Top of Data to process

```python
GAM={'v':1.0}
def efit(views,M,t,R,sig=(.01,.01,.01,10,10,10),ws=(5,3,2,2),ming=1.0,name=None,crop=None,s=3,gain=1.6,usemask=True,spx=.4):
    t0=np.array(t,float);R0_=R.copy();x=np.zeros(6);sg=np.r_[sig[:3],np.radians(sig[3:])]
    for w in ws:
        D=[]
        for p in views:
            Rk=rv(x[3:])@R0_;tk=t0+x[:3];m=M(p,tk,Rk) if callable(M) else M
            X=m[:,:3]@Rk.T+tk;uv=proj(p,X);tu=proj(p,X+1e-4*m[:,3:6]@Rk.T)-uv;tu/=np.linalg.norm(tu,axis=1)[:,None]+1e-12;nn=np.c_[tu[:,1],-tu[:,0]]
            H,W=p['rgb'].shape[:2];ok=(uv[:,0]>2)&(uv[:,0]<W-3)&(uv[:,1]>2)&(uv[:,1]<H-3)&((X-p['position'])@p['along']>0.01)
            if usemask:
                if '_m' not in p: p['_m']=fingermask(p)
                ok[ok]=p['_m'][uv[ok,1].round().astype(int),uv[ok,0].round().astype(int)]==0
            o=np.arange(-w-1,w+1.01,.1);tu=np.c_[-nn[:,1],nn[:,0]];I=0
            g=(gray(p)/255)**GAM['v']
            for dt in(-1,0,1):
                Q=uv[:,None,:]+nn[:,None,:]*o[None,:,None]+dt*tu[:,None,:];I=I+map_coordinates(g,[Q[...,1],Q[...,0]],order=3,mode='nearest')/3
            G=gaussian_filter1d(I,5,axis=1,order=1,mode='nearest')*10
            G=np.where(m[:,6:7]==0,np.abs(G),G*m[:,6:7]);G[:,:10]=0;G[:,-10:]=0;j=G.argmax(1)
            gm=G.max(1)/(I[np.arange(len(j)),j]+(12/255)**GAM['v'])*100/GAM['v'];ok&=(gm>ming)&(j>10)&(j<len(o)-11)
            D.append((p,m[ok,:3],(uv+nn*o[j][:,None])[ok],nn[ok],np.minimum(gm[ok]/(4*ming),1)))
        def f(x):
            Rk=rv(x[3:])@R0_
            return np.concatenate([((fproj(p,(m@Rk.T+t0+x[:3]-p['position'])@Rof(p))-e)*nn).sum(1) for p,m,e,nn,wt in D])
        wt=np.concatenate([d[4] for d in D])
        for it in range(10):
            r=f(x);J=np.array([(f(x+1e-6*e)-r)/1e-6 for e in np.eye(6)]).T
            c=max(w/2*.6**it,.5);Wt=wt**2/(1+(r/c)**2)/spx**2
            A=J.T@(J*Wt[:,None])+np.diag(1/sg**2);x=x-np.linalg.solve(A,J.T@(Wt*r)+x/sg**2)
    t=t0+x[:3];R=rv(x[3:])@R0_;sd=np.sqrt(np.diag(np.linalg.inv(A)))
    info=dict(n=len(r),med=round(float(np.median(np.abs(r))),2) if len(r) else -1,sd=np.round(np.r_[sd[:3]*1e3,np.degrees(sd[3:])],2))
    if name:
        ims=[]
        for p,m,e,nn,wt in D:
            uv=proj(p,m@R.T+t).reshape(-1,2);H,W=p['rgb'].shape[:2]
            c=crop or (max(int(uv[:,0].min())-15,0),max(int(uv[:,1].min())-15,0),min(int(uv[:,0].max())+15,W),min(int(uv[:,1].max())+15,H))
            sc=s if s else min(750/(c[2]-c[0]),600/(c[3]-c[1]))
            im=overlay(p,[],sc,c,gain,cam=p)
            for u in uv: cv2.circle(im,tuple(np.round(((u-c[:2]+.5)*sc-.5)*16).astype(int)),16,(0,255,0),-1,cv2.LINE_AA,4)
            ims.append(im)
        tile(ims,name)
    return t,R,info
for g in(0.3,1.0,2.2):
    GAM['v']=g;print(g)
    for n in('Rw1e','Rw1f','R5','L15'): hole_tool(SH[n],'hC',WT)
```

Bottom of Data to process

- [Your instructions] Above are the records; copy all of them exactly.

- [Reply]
```python
GAM={'v':1.0}
def efit(views,M,t,R,sig=(.01,.01,.01,10,10,10),ws=(5,3,2,2),ming=1.0,name=None,crop=None,s=3,gain=1.6,usemask=True,spx=.4):
    t0=np.array(t,float);R0_=R.copy();x=np.zeros(6);sg=np.r_[sig[:3],np.radians(sig[3:])]
    for w in ws:
        D=[]
        for p in views:
            Rk=rv(x[3:])@R0_;tk=t0+x[:3];m=M(p,tk,Rk) if callable(M) else M
            X=m[:,:3]@Rk.T+tk;uv=proj(p,X);tu=proj(p,X+1e-4*m[:,3:6]@Rk.T)-uv;tu/=np.linalg.norm(tu,axis=1)[:,None]+1e-12;nn=np.c_[tu[:,1],-tu[:,0]]
            H,W=p['rgb'].shape[:2];ok=(uv[:,0]>2)&(uv[:,0]<W-3)&(uv[:,1]>2)&(uv[:,1]<H-3)&((X-p['position'])@p['along']>0.01)
            if usemask:
                if '_m' not in p: p['_m']=fingermask(p)
                ok[ok]=p['_m'][uv[ok,1].round().astype(int),uv[ok,0].round().astype(int)]==0
            o=np.arange(-w-1,w+1.01,.1);tu=np.c_[-nn[:,1],nn[:,0]];I=0
            g=(gray(p)/255)**GAM['v']
            for dt in(-1,0,1):
                Q=uv[:,None,:]+nn[:,None,:]*o[None,:,None]+dt*tu[:,None,:];I=I+map_coordinates(g,[Q[...,1],Q[...,0]],order=3,mode='nearest')/3
            G=gaussian_filter1d(I,5,axis=1,order=1,mode='nearest')*10
            G=np.where(m[:,6:7]==0,np.abs(G),G*m[:,6:7]);G[:,:10]=0;G[:,-10:]=0;j=G.argmax(1)
            gm=G.max(1)/(I[np.arange(len(j)),j]+(12/255)**GAM['v'])*100/GAM['v'];ok&=(gm>ming)&(j>10)&(j<len(o)-11)
            D.append((p,m[ok,:3],(uv+nn*o[j][:,None])[ok],nn[ok],np.minimum(gm[ok]/(4*ming),1)))
        def f(x):
            Rk=rv(x[3:])@R0_
            return np.concatenate([((fproj(p,(m@Rk.T+t0+x[:3]-p['position'])@Rof(p))-e)*nn).sum(1) for p,m,e,nn,wt in D])
        wt=np.concatenate([d[4] for d in D])
        for it in range(10):
            r=f(x);J=np.array([(f(x+1e-6*e)-r)/1e-6 for e in np.eye(6)]).T
            c=max(w/2*.6**it,.5);Wt=wt**2/(1+(r/c)**2)/spx**2
            A=J.T@(J*Wt[:,None])+np.diag(1/sg**2);x=x-np.linalg.solve(A,J.T@(Wt*r)+x/sg**2)
    t=t0+x[:3];R=rv(x[3:])@R0_;sd=np.sqrt(np.diag(np.linalg.inv(A)))
    info=dict(n=len(r),med=round(float(np.median(np.abs(r))),2) if len(r) else -1,sd=np.round(np.r_[sd[:3]*1e3,np.degrees(sd[3:])],2))
    if name:
        ims=[]
        for p,m,e,nn,wt in D:
            uv=proj(p,m@R.T+t).reshape(-1,2);H,W=p['rgb'].shape[:2]
            c=crop or (max(int(uv[:,0].min())-15,0),max(int(uv[:,1].min())-15,0),min(int(uv[:,0].max())+15,W),min(int(uv[:,1].max())+15,H))
            sc=s if s else min(750/(c[2]-c[0]),600/(c[3]-c[1]))
            im=overlay(p,[],sc,c,gain,cam=p)
            for u in uv: cv2.circle(im,tuple(np.round(((u-c[:2]+.5)*sc-.5)*16).astype(int)),16,(0,255,0),-1,cv2.LINE_AA,4)
            ims.append(im)
        tile(ims,name)
    return t,R,info
for g in(0.3,1.0,2.2):
    GAM['v']=g;print(g)
    for n in('Rw1e','Rw1f','R5','L15'): hole_tool(SH[n],'hC',WT)
```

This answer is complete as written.